3. However, there are two serious difficulties with this analysis. First, the question the judge addresses here concerns whether there was a causal correction between dismissal of her previous claim and her conversion. That was not the essential question. The essential question was whether, irrespective of causation, the claimant had undergone a genuine conversion. Second, the only characterisation given to the submission made by the SSHD, that her conversion was not genuine was that it was based on "pure and utter speculation". A judicial finding that a claimant has previously lied extensively cannot fairly be characterised as "pure and utter speculation". Third, the only reply (it was agreed by the parties) that the claimant made when it was put to her in cross-examination that she had been found by the previous judge not to be a credible witness was to say "I went to church to [achieve] inner tranquillity". That reply cannot be said to offer any explanation for why she had lied before or why she should not be considered to be lying this time. I agree with Mr Mills that when a previous judge has found a claimant to have lied extensively, a proper application of Devaseelan principles requires a recognition that the claimant faces an uphill test. It is not enough simply to say that the nature of the asylum claim is quite or very different.

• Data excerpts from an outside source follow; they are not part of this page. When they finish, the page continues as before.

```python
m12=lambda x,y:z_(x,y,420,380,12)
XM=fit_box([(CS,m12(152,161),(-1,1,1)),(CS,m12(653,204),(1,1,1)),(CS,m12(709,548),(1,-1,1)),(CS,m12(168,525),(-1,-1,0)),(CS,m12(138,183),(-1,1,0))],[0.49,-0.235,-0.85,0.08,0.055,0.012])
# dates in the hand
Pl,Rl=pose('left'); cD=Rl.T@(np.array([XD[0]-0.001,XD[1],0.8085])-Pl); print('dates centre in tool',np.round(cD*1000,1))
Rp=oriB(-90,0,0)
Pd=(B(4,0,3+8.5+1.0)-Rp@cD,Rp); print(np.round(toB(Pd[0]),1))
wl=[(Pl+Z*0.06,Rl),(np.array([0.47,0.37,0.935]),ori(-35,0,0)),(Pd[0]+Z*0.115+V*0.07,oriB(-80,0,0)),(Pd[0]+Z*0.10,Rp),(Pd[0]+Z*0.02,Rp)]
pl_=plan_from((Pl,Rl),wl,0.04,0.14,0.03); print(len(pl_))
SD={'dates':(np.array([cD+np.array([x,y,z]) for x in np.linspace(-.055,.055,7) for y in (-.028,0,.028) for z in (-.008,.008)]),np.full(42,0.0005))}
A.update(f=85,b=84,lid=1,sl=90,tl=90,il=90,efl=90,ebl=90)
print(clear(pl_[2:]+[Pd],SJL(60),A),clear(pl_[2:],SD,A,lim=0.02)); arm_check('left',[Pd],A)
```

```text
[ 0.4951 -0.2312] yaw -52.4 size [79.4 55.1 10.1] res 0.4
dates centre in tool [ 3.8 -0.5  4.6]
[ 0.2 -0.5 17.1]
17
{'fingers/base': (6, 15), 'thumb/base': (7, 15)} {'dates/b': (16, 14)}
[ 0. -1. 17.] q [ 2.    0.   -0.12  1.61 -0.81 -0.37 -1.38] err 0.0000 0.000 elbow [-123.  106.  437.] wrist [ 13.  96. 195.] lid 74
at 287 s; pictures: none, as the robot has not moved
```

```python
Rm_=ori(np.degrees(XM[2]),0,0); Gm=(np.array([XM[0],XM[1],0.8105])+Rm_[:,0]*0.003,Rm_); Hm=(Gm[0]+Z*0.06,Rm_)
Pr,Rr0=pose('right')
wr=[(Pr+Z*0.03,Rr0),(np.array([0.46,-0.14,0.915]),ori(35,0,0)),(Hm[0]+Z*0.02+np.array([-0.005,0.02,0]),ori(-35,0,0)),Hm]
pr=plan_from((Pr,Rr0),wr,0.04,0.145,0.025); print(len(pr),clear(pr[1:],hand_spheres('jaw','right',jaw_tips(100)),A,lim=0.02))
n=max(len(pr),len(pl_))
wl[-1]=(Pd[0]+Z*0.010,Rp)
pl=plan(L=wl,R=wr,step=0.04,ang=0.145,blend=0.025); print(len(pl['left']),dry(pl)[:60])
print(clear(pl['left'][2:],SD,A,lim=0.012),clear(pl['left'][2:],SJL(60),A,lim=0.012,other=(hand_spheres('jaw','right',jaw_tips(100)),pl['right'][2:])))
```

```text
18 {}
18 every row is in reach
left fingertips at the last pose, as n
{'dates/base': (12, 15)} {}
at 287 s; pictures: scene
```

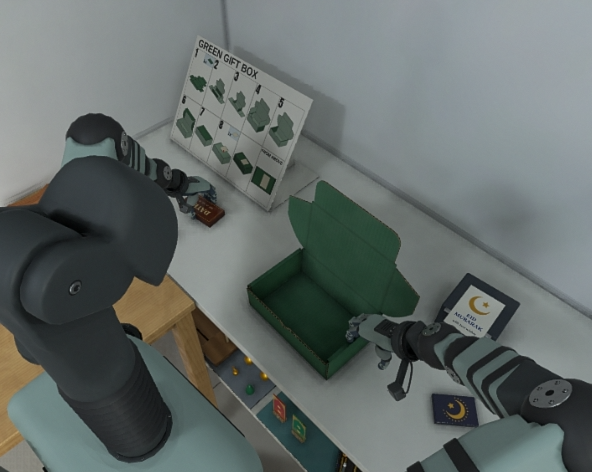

4. It must be frustrating for the claimant that she fails in her attempt to defend the SSHD's grounds because of errors on the part of the judge, but at the same time she cannot expect to succeed in achieving status as a refugee without a proper assessment of her credibility, one that does more than pay lip service, to previous adverse credibility findings of a quite serious kind.

5. For the above reasons I set aside the decision of the FtT judge for material error of law.

6. I see no alternative to the case being remitted to the FtT (not before Judge Lloyd). None of the judge's findings of fact can be preserved, although the next judge will of course wish to consult Judge Lloyd's decision for a record of what the claimant and her witnesses said in oral testimony.

Direction Regarding Anonymity - Rule 14 of the Tribunal Procedure (Upper Tribunal) Rules 2008

Unless and until a Tribunal or court directs otherwise, the appellant is granted anonymity. No report of these proceedings shall directly or indirectly identify her or any member of her family. This direction applies both to the appellant and to the respondent. Failure to comply with this direction could lead to contempt of court proceedings.